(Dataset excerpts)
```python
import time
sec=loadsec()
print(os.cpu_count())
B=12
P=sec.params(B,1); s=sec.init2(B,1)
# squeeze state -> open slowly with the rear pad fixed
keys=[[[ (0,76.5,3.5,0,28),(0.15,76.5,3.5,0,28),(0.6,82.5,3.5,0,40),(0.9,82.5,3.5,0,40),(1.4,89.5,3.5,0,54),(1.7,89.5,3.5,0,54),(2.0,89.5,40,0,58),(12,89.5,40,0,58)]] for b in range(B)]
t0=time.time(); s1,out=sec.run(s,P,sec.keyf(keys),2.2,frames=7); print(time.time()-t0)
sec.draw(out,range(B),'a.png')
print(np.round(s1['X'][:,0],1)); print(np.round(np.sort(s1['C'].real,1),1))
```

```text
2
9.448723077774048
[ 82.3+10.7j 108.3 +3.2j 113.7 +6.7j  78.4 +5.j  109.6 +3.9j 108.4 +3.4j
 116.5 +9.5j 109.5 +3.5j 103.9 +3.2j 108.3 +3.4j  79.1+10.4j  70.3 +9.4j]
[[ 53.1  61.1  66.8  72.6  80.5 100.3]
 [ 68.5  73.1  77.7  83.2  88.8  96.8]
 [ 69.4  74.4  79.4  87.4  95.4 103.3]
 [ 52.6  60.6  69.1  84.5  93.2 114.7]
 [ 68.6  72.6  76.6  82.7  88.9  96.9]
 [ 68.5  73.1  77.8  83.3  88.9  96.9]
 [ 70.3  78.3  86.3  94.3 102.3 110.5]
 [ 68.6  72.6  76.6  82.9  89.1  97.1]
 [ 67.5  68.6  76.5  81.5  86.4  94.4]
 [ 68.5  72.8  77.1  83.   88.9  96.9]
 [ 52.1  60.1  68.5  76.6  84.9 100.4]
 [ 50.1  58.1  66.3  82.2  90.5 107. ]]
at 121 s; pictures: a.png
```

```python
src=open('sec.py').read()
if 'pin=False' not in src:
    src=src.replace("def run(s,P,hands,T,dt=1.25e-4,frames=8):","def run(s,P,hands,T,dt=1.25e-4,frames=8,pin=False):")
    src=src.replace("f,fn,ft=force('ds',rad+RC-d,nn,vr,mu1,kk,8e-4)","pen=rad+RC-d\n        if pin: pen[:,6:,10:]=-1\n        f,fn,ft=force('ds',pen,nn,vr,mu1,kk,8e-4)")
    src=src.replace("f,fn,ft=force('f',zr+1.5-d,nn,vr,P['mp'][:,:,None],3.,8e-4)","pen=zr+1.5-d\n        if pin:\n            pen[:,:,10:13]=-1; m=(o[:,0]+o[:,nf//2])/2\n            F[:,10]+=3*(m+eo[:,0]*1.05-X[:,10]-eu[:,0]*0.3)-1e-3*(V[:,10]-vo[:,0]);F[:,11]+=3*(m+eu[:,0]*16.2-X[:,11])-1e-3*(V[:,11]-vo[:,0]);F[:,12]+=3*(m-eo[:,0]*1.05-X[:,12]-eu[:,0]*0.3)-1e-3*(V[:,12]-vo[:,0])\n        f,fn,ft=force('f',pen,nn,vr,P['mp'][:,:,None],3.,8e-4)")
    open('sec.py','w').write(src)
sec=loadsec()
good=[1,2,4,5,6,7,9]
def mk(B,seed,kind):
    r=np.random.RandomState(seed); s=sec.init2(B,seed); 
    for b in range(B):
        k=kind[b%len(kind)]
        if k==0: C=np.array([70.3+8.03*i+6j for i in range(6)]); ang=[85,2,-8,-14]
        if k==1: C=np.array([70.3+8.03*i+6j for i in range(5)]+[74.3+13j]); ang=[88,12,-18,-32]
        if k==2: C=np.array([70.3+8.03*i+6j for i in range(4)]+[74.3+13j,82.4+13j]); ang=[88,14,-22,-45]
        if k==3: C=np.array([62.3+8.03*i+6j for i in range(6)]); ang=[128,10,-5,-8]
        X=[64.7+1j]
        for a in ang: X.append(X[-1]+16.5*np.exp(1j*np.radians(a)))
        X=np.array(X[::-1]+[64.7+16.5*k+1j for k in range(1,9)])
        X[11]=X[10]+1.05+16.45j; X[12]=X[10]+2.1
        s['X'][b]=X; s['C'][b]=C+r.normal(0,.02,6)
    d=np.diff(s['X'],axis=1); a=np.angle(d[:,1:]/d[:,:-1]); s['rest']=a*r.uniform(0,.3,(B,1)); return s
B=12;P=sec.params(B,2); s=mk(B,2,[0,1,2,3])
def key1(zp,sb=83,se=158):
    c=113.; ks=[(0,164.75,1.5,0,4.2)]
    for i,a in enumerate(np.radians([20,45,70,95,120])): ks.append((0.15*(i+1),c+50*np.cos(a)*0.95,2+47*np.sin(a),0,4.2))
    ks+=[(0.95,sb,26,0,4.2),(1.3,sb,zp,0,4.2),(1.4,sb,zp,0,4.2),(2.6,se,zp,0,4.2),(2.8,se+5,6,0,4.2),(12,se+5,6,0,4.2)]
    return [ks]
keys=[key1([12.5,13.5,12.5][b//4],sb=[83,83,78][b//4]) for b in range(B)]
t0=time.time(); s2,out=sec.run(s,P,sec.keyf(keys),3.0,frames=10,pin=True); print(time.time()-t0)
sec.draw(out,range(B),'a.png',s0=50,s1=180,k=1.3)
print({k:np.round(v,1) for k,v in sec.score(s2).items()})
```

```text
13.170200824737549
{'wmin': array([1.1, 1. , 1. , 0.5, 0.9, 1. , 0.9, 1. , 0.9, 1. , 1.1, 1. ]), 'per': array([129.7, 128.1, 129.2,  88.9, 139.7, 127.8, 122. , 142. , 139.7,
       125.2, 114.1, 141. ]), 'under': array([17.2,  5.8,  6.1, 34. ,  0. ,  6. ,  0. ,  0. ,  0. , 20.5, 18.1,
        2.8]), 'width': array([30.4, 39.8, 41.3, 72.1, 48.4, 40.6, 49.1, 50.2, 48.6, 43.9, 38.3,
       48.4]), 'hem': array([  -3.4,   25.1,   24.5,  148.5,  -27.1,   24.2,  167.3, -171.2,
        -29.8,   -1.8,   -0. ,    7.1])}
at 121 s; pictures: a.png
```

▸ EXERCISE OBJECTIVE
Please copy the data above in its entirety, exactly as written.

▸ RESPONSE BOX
```python
import time
sec=loadsec()
print(os.cpu_count())
B=12
P=sec.params(B,1); s=sec.init2(B,1)
# squeeze state -> open slowly with the rear pad fixed
keys=[[[ (0,76.5,3.5,0,28),(0.15,76.5,3.5,0,28),(0.6,82.5,3.5,0,40),(0.9,82.5,3.5,0,40),(1.4,89.5,3.5,0,54),(1.7,89.5,3.5,0,54),(2.0,89.5,40,0,58),(12,89.5,40,0,58)]] for b in range(B)]
t0=time.time(); s1,out=sec.run(s,P,sec.keyf(keys),2.2,frames=7); print(time.time()-t0)
sec.draw(out,range(B),'a.png')
print(np.round(s1['X'][:,0],1)); print(np.round(np.sort(s1['C'].real,1),1))
```

```text
2
9.448723077774048
[ 82.3+10.7j 108.3 +3.2j 113.7 +6.7j  78.4 +5.j  109.6 +3.9j 108.4 +3.4j
 116.5 +9.5j 109.5 +3.5j 103.9 +3.2j 108.3 +3.4j  79.1+10.4j  70.3 +9.4j]
[[ 53.1  61.1  66.8  72.6  80.5 100.3]
 [ 68.5  73.1  77.7  83.2  88.8  96.8]
 [ 69.4  74.4  79.4  87.4  95.4 103.3]
 [ 52.6  60.6  69.1  84.5  93.2 114.7]
 [ 68.6  72.6  76.6  82.7  88.9  96.9]
 [ 68.5  73.1  77.8  83.3  88.9  96.9]
 [ 70.3  78.3  86.3  94.3 102.3 110.5]
 [ 68.6  72.6  76.6  82.9  89.1  97.1]
 [ 67.5  68.6  76.5  81.5  86.4  94.4]
 [ 68.5  72.8  77.1  83.   88.9  96.9]
 [ 52.1  60.1  68.5  76.6  84.9 100.4]
 [ 50.1  58.1  66.3  82.2  90.5 107. ]]
at 121 s; pictures: a.png
```

```python
src=open('sec.py').read()
if 'pin=False' not in src:
    src=src.replace("def run(s,P,hands,T,dt=1.25e-4,frames=8):","def run(s,P,hands,T,dt=1.25e-4,frames=8,pin=False):")
    src=src.replace("f,fn,ft=force('ds',rad+RC-d,nn,vr,mu1,kk,8e-4)","pen=rad+RC-d\n        if pin: pen[:,6:,10:]=-1\n        f,fn,ft=force('ds',pen,nn,vr,mu1,kk,8e-4)")
    src=src.replace("f,fn,ft=force('f',zr+1.5-d,nn,vr,P['mp'][:,:,None],3.,8e-4)","pen=zr+1.5-d\n        if pin:\n            pen[:,:,10:13]=-1; m=(o[:,0]+o[:,nf//2])/2\n            F[:,10]+=3*(m+eo[:,0]*1.05-X[:,10]-eu[:,0]*0.3)-1e-3*(V[:,10]-vo[:,0]);F[:,11]+=3*(m+eu[:,0]*16.2-X[:,11])-1e-3*(V[:,11]-vo[:,0]);F[:,12]+=3*(m-eo[:,0]*1.05-X[:,12]-eu[:,0]*0.3)-1e-3*(V[:,12]-vo[:,0])\n        f,fn,ft=force('f',pen,nn,vr,P['mp'][:,:,None],3.,8e-4)")
    open('sec.py','w').write(src)
sec=loadsec()
good=[1,2,4,5,6,7,9]
def mk(B,seed,kind):
    r=np.random.RandomState(seed); s=sec.init2(B,seed); 
    for b in range(B):
        k=kind[b%len(kind)]
        if k==0: C=np.array([70.3+8.03*i+6j for i in range(6)]); ang=[85,2,-8,-14]
        if k==1: C=np.array([70.3+8.03*i+6j for i in range(5)]+[74.3+13j]); ang=[88,12,-18,-32]
        if k==2: C=np.array([70.3+8.03*i+6j for i in range(4)]+[74.3+13j,82.4+13j]); ang=[88,14,-22,-45]
        if k==3: C=np.array([62.3+8.03*i+6j for i in range(6)]); ang=[128,10,-5,-8]
        X=[64.7+1j]
        for a in ang: X.append(X[-1]+16.5*np.exp(1j*np.radians(a)))
        X=np.array(X[::-1]+[64.7+16.5*k+1j for k in range(1,9)])
        X[11]=X[10]+1.05+16.45j; X[12]=X[10]+2.1
        s['X'][b]=X; s['C'][b]=C+r.normal(0,.02,6)
    d=np.diff(s['X'],axis=1); a=np.angle(d[:,1:]/d[:,:-1]); s['rest']=a*r.uniform(0,.3,(B,1)); return s
B=12;P=sec.params(B,2); s=mk(B,2,[0,1,2,3])
def key1(zp,sb=83,se=158):
    c=113.; ks=[(0,164.75,1.5,0,4.2)]
    for i,a in enumerate(np.radians([20,45,70,95,120])): ks.append((0.15*(i+1),c+50*np.cos(a)*0.95,2+47*np.sin(a),0,4.2))
    ks+=[(0.95,sb,26,0,4.2),(1.3,sb,zp,0,4.2),(1.4,sb,zp,0,4.2),(2.6,se,zp,0,4.2),(2.8,se+5,6,0,4.2),(12,se+5,6,0,4.2)]
    return [ks]
keys=[key1([12.5,13.5,12.5][b//4],sb=[83,83,78][b//4]) for b in range(B)]
t0=time.time(); s2,out=sec.run(s,P,sec.keyf(keys),3.0,frames=10,pin=True); print(time.time()-t0)
sec.draw(out,range(B),'a.png',s0=50,s1=180,k=1.3)
print({k:np.round(v,1) for k,v in sec.score(s2).items()})
```

```text
13.170200824737549
{'wmin': array([1.1, 1. , 1. , 0.5, 0.9, 1. , 0.9, 1. , 0.9, 1. , 1.1, 1. ]), 'per': array([129.7, 128.1, 129.2,  88.9, 139.7, 127.8, 122. , 142. , 139.7,
       125.2, 114.1, 141. ]), 'under': array([17.2,  5.8,  6.1, 34. ,  0. ,  6. ,  0. ,  0. ,  0. , 20.5, 18.1,
        2.8]), 'width': array([30.4, 39.8, 41.3, 72.1, 48.4, 40.6, 49.1, 50.2, 48.6, 43.9, 38.3,
       48.4]), 'hem': array([  -3.4,   25.1,   24.5,  148.5,  -27.1,   24.2,  167.3, -171.2,
        -29.8,   -1.8,   -0. ,    7.1])}
at 121 s; pictures: a.png
```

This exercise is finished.